CULTURE WAR Why has Divine Playhouse become Sydney’s latest culture war?

BY: Kartya Vucetic
Sydney has spent years asking where all the nightlife went. Now, a new queer-friendly arts venue has opened inside a long-deconsecrated former church, and people have immediately found something to fight about.
That venue is Divine Playhouse. Previously named Unholy Playhouse, it’s a new arts, nightlife and performance space from the team behind Heaps Gay and Pleasures Playhouse. Having opened just last week inside the former St John the Evangelist Church on Kent Street, the heritage-listed building hasn’t operated as a church since the 1930s. Since then, it’s been mostly used as a theatre and community space.
The pitch was simple enough: give Sydney artists, performers, musicians and queer nightlife a new home in the CBD. The reaction has been less simple.

Outside Divine Playhouse | Image: Supplied, Anna Ha
What’s happened since last week?
On opening night, Christian protesters gathered outside the venue, objecting to both the use of the former church and the religious imagery used in the venue’s branding and programming. Critics have pointed to the original ‘Unholy’ name, religiously irreverent event titles such as ‘Sunday Mess’, and promotional material they say crosses the line from nightlife into mockery.
The issue has also since moved well beyond just the choice of venue. Divine Playhouse reportedly received a $100,000 Create NSW grant to support a four-month creative revival and multidisciplinary arts festival. It’s prompted questions about whether public money should support programming that some religious groups say ridicules their faith. Now, the NSW Government is looking into whether the programming aligns with what was outlined in the grant application.

Last week, Freda’s hosted a residency at Divine Playhouse | Image: Supplied
According to The Guardian, Divine Playhouse has also now indefinitely cancelled upcoming events after its landlord issued a breach notice accusing the organisers of engaging in “offensive trade”. Both the venue and the Heaps Gay Instagram pages appear to be unavailable, as well as Divine Playhouse’s website. At the time of publication, organised protests spearheaded by Christian group The Prodigal Sons still appear to be going ahead later this week.
What’s the debate?
The strongest argument from critics is not simply that they dislike queer nightlife, although some of the online commentary has made that distinction harder to maintain. For many Christians, the building still carries sacred meaning, regardless of its current legal or religious status. A former church can still feel like a church, especially when the architecture, symbols and history remain intact.
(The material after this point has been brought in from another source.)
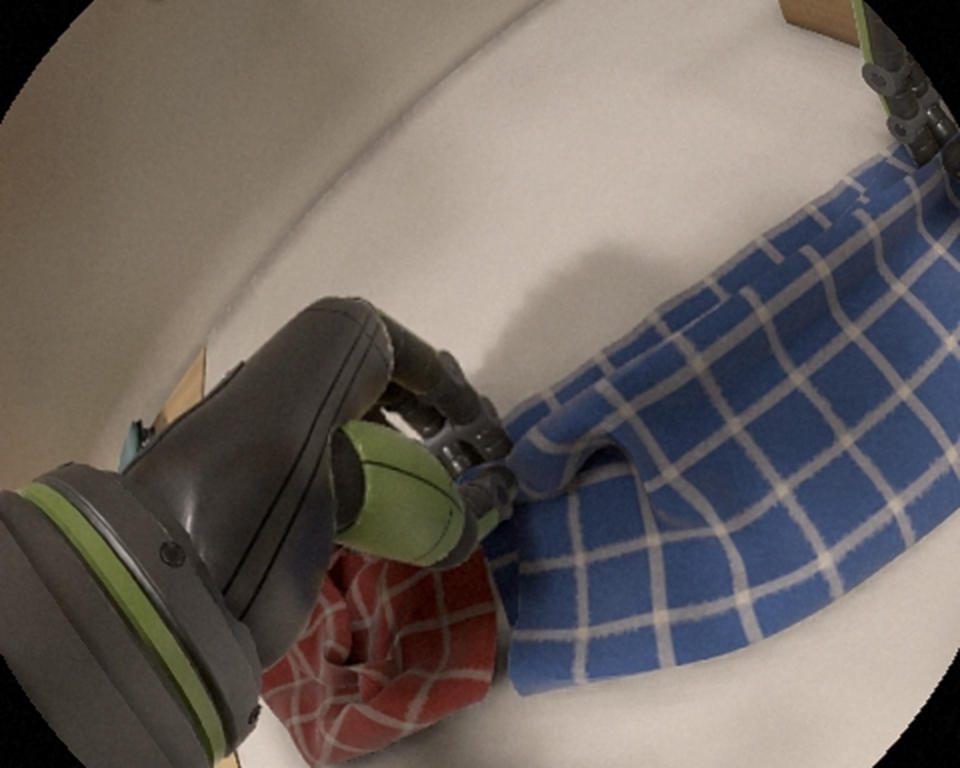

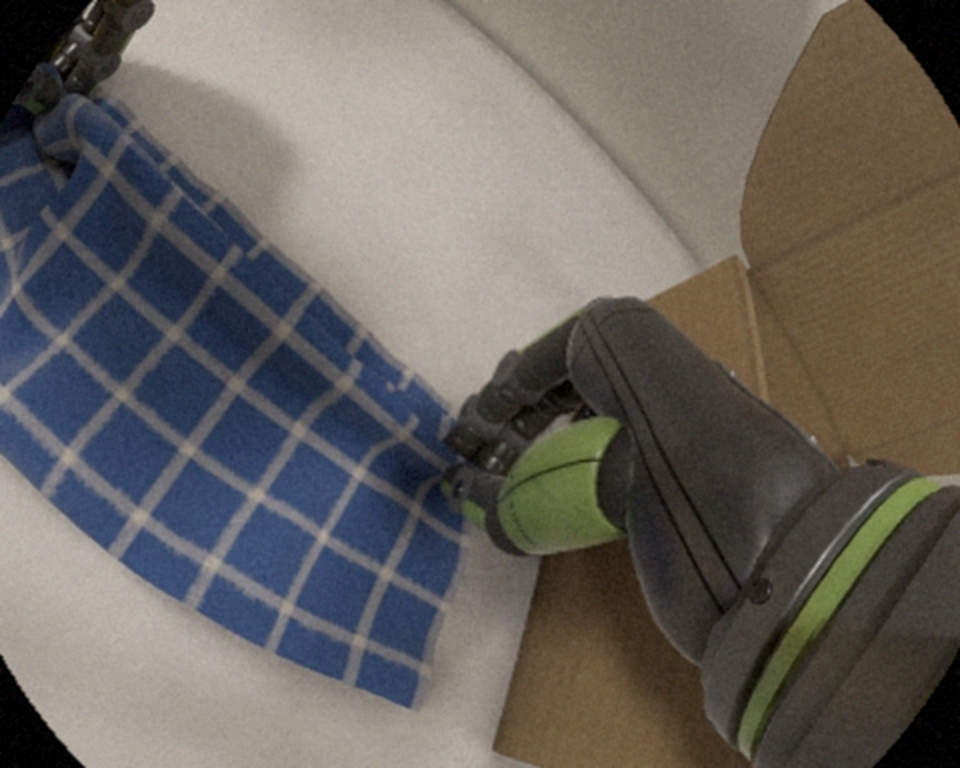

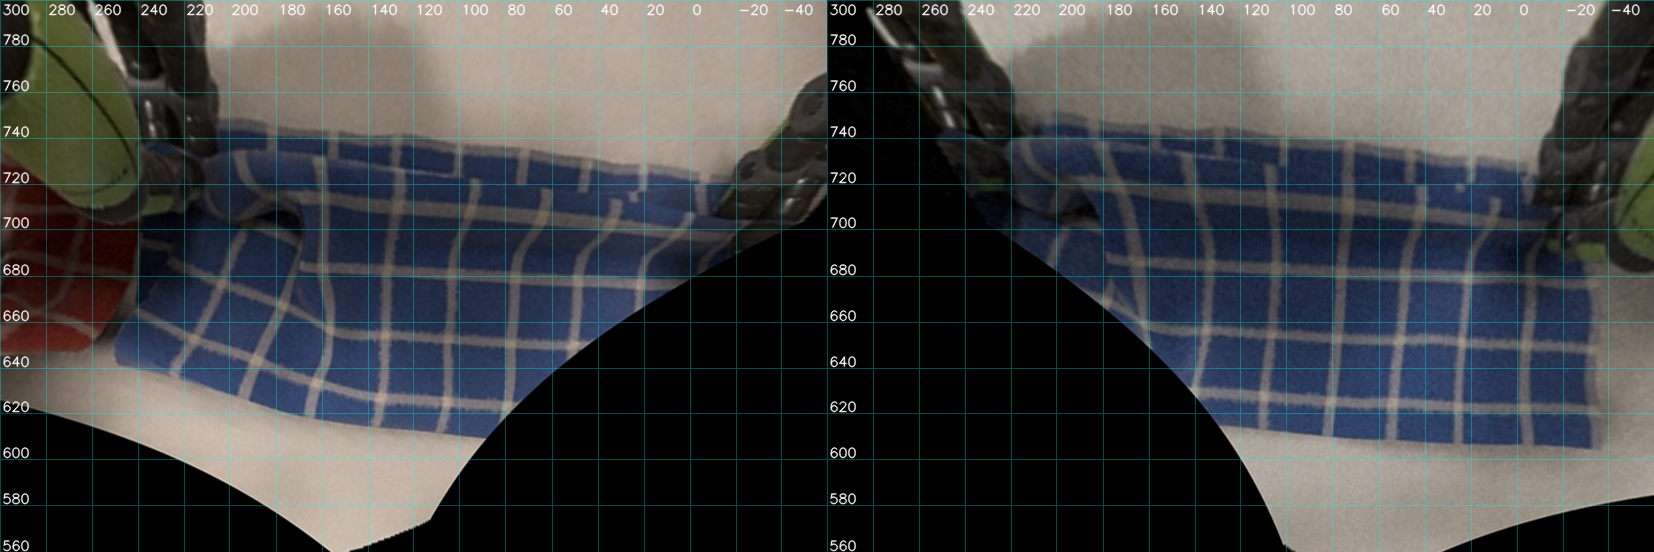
Inside Divine Playhouse | Image: Supplied, Anna Hay
Their second argument is about tone. It’s one thing, they say, to run an arts venue in a former church. It is another to use Christian language and imagery in a way that they perceive to be deliberately provocative. Add $100,000 of public funding into the mix, and the question becomes more politically loaded: should taxpayer money support art that some communities experience as religious disrespect?
The defence of Divine Playhouse starts with an equally basic fact: this is not an operating church. It’s been deconsecrated for almost a century and has already had secular uses, including as a theatre. Supporters also argue that Sydney desperately needs more independent creative spaces, particularly ones that are accessible to emerging artists, queer performers and nightlife communities.
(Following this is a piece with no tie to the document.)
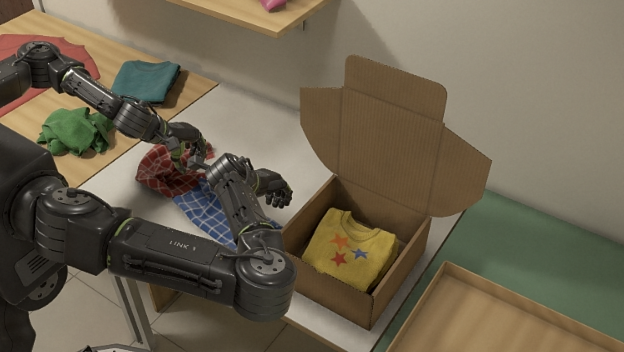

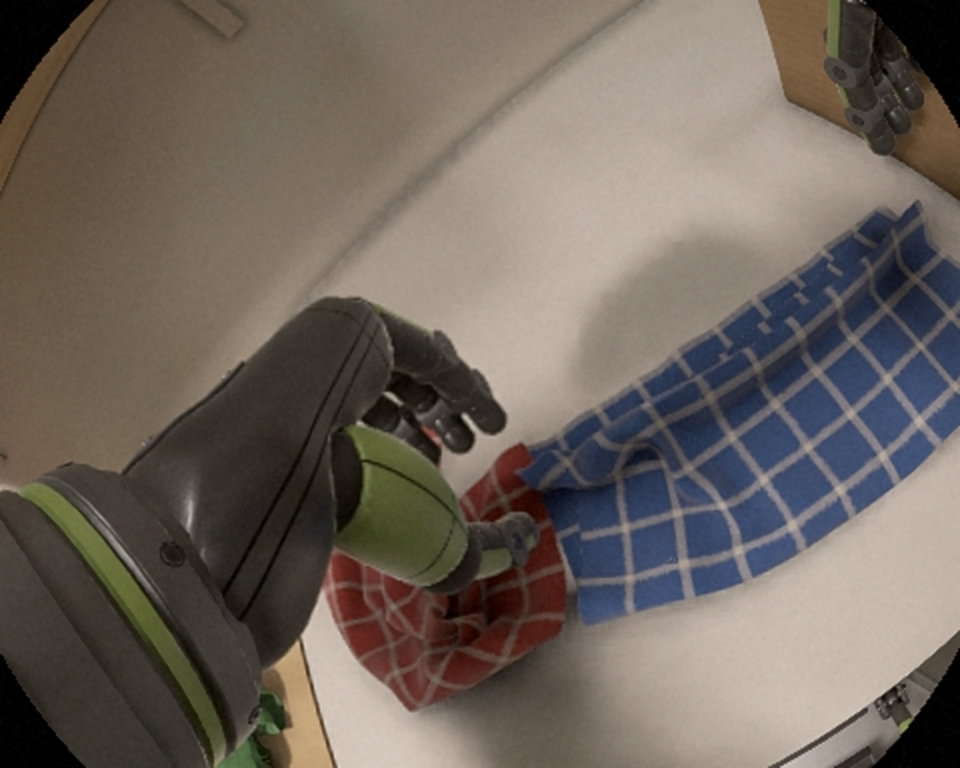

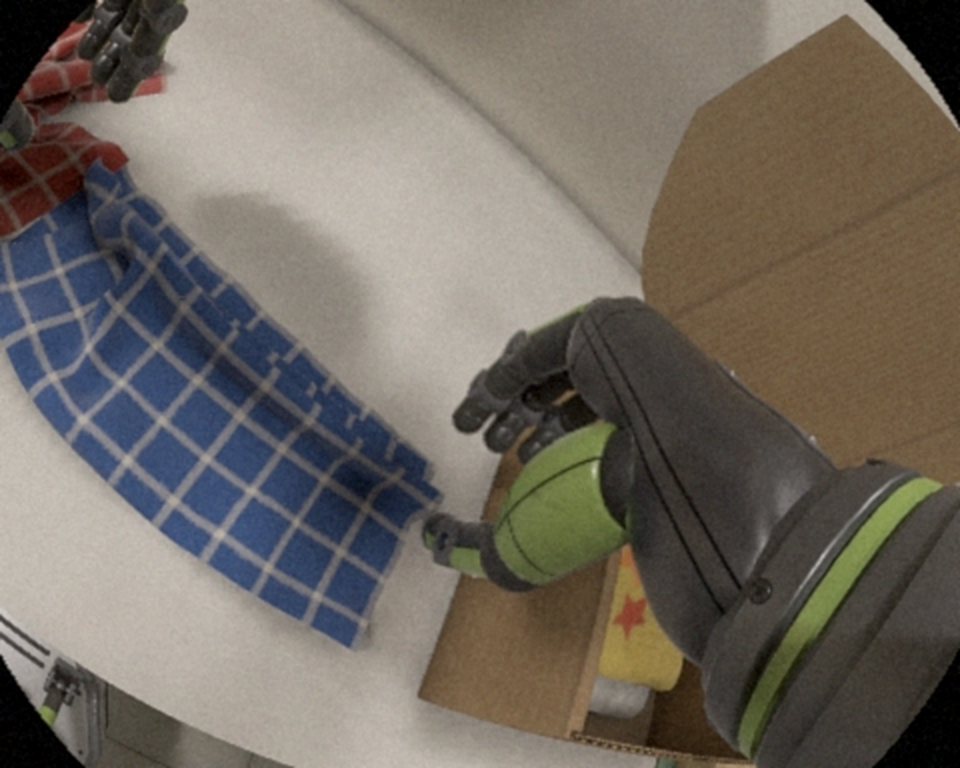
Opening night at Divine Playhouse last week | Image: Supplied, Anna Hay
There is arguably also a deeper cultural point here. Queer performance has a long history of using religious imagery, camp, satire and provocation, often because many LGBTQIA+ people have complicated relationships with religious institutions that excluded them. For some, reclaiming that language is not random disrespect. It is part of the work.
That does not mean everyone has to like it. But discomfort or offence alone has never been a fair argument for shutting down art, or speech, for that matter. As James Thorpe, founder of Odd Culture Group and co-chair of Night Time Industries Association, states, “Christians have a right to preach, protest and stand outside Divine Playhouse and pray. Queer artists have the right to make art that is confronting, irreverent and, yes, offensive.”

Opening night at Divine Playhouse last week | Image: Supplied, Anna Hay
So, where should the line sit?
Should a deconsecrated church impose a cultural responsibility on whoever uses it next? Should public arts funding support provocative work even when it offends religious groups? And when criticism becomes organised pressure, scrapped events and social media pile-ons, at what point does protest start to look like cultural cancelling?
That is the culture-war fault line which emerges here. One side sees a once sacred space being mocked with government support. The other sees a queer arts venue being unfairly targeted before it has even had a chance to exist.
What is certain, however, is that Divine Playhouse has become the latest stage for a much bigger Sydney argument. Who gets space? Who gets funding? And most importantly, who gets the right to offend?